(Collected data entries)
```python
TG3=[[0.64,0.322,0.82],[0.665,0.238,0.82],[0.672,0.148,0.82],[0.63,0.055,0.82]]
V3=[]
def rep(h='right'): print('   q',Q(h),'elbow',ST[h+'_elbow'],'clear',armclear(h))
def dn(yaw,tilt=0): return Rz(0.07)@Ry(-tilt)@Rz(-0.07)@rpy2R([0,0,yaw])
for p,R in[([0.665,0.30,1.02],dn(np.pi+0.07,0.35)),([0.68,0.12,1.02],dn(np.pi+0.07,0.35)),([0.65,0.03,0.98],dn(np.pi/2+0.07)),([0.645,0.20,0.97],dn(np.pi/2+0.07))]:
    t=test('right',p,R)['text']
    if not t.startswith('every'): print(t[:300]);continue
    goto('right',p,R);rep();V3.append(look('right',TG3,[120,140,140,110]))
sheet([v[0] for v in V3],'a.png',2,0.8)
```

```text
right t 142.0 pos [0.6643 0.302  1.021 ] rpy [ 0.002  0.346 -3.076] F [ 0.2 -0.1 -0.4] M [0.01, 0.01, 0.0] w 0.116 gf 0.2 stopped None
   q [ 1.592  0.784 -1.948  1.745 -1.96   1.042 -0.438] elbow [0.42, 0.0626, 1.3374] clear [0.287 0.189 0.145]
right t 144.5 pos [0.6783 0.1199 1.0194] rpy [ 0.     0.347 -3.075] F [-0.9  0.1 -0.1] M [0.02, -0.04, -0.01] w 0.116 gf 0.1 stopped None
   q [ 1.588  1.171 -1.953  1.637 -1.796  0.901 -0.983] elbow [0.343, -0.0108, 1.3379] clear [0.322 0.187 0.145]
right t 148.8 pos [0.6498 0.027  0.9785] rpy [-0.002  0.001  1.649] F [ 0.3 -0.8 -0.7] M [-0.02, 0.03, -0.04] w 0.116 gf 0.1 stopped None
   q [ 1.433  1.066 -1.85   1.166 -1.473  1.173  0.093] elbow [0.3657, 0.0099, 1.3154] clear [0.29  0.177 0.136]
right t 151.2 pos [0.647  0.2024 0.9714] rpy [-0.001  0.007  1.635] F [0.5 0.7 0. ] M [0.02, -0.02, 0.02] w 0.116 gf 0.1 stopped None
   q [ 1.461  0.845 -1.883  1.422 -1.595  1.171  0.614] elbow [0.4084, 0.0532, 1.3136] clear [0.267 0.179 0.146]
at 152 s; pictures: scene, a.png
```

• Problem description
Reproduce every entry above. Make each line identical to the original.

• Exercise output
```python
TG3=[[0.64,0.322,0.82],[0.665,0.238,0.82],[0.672,0.148,0.82],[0.63,0.055,0.82]]
V3=[]
def rep(h='right'): print('   q',Q(h),'elbow',ST[h+'_elbow'],'clear',armclear(h))
def dn(yaw,tilt=0): return Rz(0.07)@Ry(-tilt)@Rz(-0.07)@rpy2R([0,0,yaw])
for p,R in[([0.665,0.30,1.02],dn(np.pi+0.07,0.35)),([0.68,0.12,1.02],dn(np.pi+0.07,0.35)),([0.65,0.03,0.98],dn(np.pi/2+0.07)),([0.645,0.20,0.97],dn(np.pi/2+0.07))]:
    t=test('right',p,R)['text']
    if not t.startswith('every'): print(t[:300]);continue
    goto('right',p,R);rep();V3.append(look('right',TG3,[120,140,140,110]))
sheet([v[0] for v in V3],'a.png',2,0.8)
```

```text
right t 142.0 pos [0.6643 0.302  1.021 ] rpy [ 0.002  0.346 -3.076] F [ 0.2 -0.1 -0.4] M [0.01, 0.01, 0.0] w 0.116 gf 0.2 stopped None
   q [ 1.592  0.784 -1.948  1.745 -1.96   1.042 -0.438] elbow [0.42, 0.0626, 1.3374] clear [0.287 0.189 0.145]
right t 144.5 pos [0.6783 0.1199 1.0194] rpy [ 0.     0.347 -3.075] F [-0.9  0.1 -0.1] M [0.02, -0.04, -0.01] w 0.116 gf 0.1 stopped None
   q [ 1.588  1.171 -1.953  1.637 -1.796  0.901 -0.983] elbow [0.343, -0.0108, 1.3379] clear [0.322 0.187 0.145]
right t 148.8 pos [0.6498 0.027  0.9785] rpy [-0.002  0.001  1.649] F [ 0.3 -0.8 -0.7] M [-0.02, 0.03, -0.04] w 0.116 gf 0.1 stopped None
   q [ 1.433  1.066 -1.85   1.166 -1.473  1.173  0.093] elbow [0.3657, 0.0099, 1.3154] clear [0.29  0.177 0.136]
right t 151.2 pos [0.647  0.2024 0.9714] rpy [-0.001  0.007  1.635] F [0.5 0.7 0. ] M [0.02, -0.02, 0.02] w 0.116 gf 0.1 stopped None
   q [ 1.461  0.845 -1.883  1.422 -1.595  1.171  0.614] elbow [0.4084, 0.0532, 1.3136] clear [0.267 0.179 0.146]
at 152 s; pictures: scene, a.png
```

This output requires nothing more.